SQL> grant dba to adam identified by adam;
Grant succeeded.
SQL> connect adam/adam
 Connected.
 SQL> create table sales (id number, name varchar2(20),
 amount_sold number, shop varchar2(20), time_id date)
 partition by range (time_id)
 (
 partition q1 values less than (to_date('01.04.2012','dd.mm.yyyy')),
 partition q2 values less than (to_date('01.07.2012','dd.mm.yyyy')),
 partition q3 values less than (to_date('01.10.2012','dd.mm.yyyy')),
 partition q4 values less than (to_date('01.01.2013','dd.mm.yyyy'))
 );
Table created.

From the viewpoint of the application, this is transparent, but the value of the TIME_ID column determines into which partition the inserted rows will go. And also, if subsequent SELECT statements have the partition key in the WHERE clause, the optimizer knows which partitions need not to be scanned.

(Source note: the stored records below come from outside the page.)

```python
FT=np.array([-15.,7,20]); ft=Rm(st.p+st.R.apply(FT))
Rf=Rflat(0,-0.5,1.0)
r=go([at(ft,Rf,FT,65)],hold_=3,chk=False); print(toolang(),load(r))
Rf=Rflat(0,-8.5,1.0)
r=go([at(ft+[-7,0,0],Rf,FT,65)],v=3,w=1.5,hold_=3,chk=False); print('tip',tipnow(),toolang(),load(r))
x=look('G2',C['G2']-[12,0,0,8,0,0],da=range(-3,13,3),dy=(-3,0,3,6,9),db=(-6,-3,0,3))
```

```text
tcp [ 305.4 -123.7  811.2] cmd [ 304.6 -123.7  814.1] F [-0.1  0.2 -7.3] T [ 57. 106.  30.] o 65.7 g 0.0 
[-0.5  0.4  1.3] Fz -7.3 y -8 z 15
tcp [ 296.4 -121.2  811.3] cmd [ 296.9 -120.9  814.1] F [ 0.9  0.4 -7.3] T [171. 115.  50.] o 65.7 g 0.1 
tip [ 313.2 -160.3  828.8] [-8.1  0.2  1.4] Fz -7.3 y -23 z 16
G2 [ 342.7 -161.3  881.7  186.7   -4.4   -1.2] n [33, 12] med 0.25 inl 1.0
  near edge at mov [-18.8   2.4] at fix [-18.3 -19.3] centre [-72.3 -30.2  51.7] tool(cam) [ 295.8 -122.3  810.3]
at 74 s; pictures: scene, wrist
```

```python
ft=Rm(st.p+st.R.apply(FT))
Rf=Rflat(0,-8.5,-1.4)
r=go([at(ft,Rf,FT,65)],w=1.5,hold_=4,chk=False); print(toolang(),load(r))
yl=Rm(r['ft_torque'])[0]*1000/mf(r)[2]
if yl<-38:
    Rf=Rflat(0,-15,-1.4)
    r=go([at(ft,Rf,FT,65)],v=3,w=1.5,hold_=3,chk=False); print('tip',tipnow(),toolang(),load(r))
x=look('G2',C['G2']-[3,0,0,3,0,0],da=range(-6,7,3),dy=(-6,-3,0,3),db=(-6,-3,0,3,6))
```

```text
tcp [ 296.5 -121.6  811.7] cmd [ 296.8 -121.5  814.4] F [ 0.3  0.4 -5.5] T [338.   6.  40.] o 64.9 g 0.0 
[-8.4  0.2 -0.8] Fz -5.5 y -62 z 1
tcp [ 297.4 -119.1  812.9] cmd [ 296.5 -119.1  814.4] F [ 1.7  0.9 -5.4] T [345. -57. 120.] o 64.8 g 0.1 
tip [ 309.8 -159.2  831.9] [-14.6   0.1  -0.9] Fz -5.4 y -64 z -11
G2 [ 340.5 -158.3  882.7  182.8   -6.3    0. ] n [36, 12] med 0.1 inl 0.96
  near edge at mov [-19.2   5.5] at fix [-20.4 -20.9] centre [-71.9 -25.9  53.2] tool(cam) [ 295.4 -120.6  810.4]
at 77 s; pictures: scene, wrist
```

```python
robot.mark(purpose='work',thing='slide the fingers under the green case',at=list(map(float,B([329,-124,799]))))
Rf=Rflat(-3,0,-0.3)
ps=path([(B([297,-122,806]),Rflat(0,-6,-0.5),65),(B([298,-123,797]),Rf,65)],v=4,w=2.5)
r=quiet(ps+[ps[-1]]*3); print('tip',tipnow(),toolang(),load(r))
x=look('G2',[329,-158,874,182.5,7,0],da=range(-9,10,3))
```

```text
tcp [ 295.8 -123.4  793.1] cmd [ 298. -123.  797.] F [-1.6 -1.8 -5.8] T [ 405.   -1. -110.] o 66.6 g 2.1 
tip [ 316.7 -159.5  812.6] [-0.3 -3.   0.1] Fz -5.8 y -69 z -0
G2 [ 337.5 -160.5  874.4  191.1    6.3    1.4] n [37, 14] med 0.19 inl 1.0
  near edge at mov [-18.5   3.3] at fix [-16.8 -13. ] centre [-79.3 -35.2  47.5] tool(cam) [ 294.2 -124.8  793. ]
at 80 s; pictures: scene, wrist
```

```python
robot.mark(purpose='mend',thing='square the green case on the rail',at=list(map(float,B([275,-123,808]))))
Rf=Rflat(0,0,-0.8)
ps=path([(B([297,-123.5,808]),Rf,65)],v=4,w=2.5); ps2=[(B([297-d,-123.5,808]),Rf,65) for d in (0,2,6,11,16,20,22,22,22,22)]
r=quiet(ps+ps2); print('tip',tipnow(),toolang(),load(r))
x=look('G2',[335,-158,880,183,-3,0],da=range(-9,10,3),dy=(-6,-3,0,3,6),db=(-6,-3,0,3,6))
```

This is called Partition Pruning:

Picture of INSERTand SELECT on Partitioned TableI’ll show the application perspective first:

 
SQL> insert into sales values ( 1, 'John Doe', 5000, 'London', date'2012-02-16' );
1 row created.
SQL> commit;
Commit complete.
SQL> select sum(amount_sold)
 from sales
 where time_id between
 date'2012-01-01' and date'2012-03-31';
SUM(AMOUNT_SOLD)
 ----------------
 5000
SQL> set lines 300
SQL> select plan_table_output from table(dbms_xplan.display_cursor);

PLAN_TABLE_OUTPUT
------------------------------------------------------------------------------------------------
SQL_ID	crtwzf8j963h7, child number 0
-------------------------------------
select sum(amount_sold) from sales where time_id between
date'2012-01-01' and date'2012-03-31'

Plan hash value: 642363238

-------------------------------------------------------------------------------------------------
| Id  | Operation		| Name	| Rows	| Bytes | Cost (%CPU)| Time	| Pstart| Pstop |
-------------------------------------------------------------------------------------------------
|   0 | SELECT STATEMENT	|	|	|	|    14 (100)|		|	|	|
|   1 |  SORT AGGREGATE 	|	|     1 |    22 |	     |		|	|	|
|   2 |   PARTITION RANGE SINGLE|	|     1 |    22 |    14   (0)| 00:00:01 |     1 |     1 |
|*  3 |    TABLE ACCESS FULL	| SALES |     1 |    22 |    14   (0)| 00:00:01 |     1 |     1 |
-------------------------------------------------------------------------------------------------

Predicate Information (identified by operation id):
---------------------------------------------------

   3 - filter(("TIME_ID">=TO_DATE(' 2012-01-01 00:00:00', 'syyyy-mm-dd hh24:mi:ss') AND
	      "TIME_ID"<=TO_DATE(' 2012-03-31 00:00:00', 'syyyy-mm-dd hh24:mi:ss')))

Notice the PSTART=1 and PSTOP=1 above, which indicates Partition Pruning. So only one quarter was scanned through, speeding up my Full Table Scan accordingly. When the table is partitioned by the day, that SELECT on a large, even filled table would run 365 times faster – which is not at all unusual, many customers have hundreds, even thousands of partitions exactly therefore.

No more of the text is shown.